People v. Adkins
Decision Date | 21 October 2010 |
Docket Number | No. 107309.,107309. |
Citation | 940 N.E.2d 11,346 Ill.Dec. 11,239 Ill.2d 1 |
Parties | The PEOPLE of the State of Illinois, Appellee,v.Rodney ADKINS, Appellee. |
Court | Illinois Supreme Court |
OPINION TEXT STARTS HERE
Michael J. Pelletier, State Appellate Def., Charles M. Schiedel, Deputy Def., Allen H. Andrews, Asst. Appellate Def. of Office of the State Appellate Def., of Springfield, for appellant.Lisa Madigan, Atty. Gen., of Springfield, Anita Alvarez, State's Atty., of Chicago (Alan J. Spellberg, John E. Nowak, Asst. State's Attorneys, of counsel), for the People.
Following a jury trial in the circuit court of Cook County, defendant Rodney Adkins was found guilty of first degree murder (720 ILCS 5/9–1(a) (West 2002)), home invasion (720 ILCS 5/12–11(a)(2) (West 2002)), and residential burglary (720 ILCS 5/19–3(a) (West 2002)). He waived a jury trial for the sentencing phase. In a subsequent bench trial, he was sentenced to
[346 Ill.Dec. 15 , 940 N.E.2d 15]
death. He filed a motion for a new trial, which was denied by the trial court. His appeal lies directly to this court under Supreme Court Rule 603 (134 Ill.2d R. 603). For the reasons set forth below, we affirm his conviction and sentence.
On July 31, 2003, two burglaries and one murder were committed at 936 Washington Boulevard in Oak Park. When Frank Perino, a resident of the building, returned from work that afternoon and entered through the rear entrance, he noticed that the back door of Catherine McAvinchey's condominium unit had been forced open. He called the police and let them inside the building when they arrived. Officer Michael Kelly and two other officers entered the unit that had been broken into and found McAvinchey, face down on the floor. Firefighters who responded detected no vital signs.
The officer who processed the scene observed that the rear door to the apartment had been kicked in. The footprint on the door was upside down, with the heel at the top of the print and the toe at the bottom. On a kitchen counter just inside the door, the officer found a plastic cap shaped like a cap for a soda bottle but “four or five inches around” with a slot in it, as if a large bottle had been used as a bank. In the kitchen sink, he found a large knife with a bloodstain beneath it. The knife matched a set of knives stored in a wooden block on the counter. At trial, a State Police DNA analyst testified that she compared blood samples collected at the crime scene to samples from defendant, his girlfriend Romanette Norwood, and the victim.
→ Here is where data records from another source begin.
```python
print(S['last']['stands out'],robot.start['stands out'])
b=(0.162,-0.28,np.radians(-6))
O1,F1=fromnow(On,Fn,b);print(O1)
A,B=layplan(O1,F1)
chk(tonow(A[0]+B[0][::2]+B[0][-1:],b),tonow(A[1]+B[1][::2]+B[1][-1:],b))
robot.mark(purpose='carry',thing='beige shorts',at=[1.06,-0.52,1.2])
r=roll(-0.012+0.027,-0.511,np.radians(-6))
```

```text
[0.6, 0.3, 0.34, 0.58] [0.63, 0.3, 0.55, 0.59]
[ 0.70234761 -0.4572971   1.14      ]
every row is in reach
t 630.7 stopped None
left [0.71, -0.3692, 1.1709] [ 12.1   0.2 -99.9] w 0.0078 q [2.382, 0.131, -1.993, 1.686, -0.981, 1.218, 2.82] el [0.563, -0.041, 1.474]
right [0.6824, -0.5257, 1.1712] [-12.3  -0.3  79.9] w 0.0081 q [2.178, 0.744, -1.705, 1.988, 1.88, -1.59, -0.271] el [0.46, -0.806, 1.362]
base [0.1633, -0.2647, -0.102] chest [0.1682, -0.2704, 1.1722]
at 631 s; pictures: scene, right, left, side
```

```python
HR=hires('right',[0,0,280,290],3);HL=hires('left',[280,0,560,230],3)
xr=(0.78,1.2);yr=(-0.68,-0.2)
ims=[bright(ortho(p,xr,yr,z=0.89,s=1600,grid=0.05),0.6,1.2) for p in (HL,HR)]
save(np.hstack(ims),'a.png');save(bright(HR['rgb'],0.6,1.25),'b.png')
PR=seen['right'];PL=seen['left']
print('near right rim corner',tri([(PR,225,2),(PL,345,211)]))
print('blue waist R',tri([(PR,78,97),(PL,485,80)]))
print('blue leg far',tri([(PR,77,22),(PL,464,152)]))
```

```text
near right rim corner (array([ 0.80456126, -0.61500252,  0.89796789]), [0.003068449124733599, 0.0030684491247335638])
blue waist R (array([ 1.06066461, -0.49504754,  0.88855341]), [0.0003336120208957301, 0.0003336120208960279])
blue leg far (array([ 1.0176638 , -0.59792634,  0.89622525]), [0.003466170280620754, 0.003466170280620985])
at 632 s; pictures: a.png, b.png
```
Blood found on the handle and blade of the knife was consistent with the victim's.
In the living room, the officer found the victim lying face down on the floor with a large pool of blood around her head and neck. The pool of blood had begun to dry at the edges. Clear fluid found when the body was moved was later determined to be spinal fluid. A bloodstain on the back of her shirt appeared to have been made by wiping the knife blade on the shirt.
The apartment had been ransacked. Desk drawers and dresser drawers were pulled out. Two purses appeared to have been rifled through. An empty space on the desk, near a printer and power cord, was the size of a computer. A large plastic bottle with a picture of a football helmet on it was lying on a chair near the desk. The bottle had no cap and it appeared to match the bottle cap found in the kitchen.
Christine Callahan was the victim's neighbor. The two women, along with Perino and a fourth resident of the building, used the same locked entrance in the rear of the building to access their units. The lock did not always work. The back door to Callahan's apartment was approximately 20 feet from the victim's back door. Callahan's apartment was also burglarized on July 31. Several pieces of jewelry were taken, along with a large plastic bottle with a Cleveland Browns logo in which she saved coins. She identified the bottle found on the chair in the victim's apartment as the one that had been taken from her apartment. At trial, a State Police fingerprint analyst testified that she compared latent fingerprints from the crime scenes to exemplars from defendant, Norwood, and the victim. She found one fingerprint belonging to the defendant on the plastic bottle.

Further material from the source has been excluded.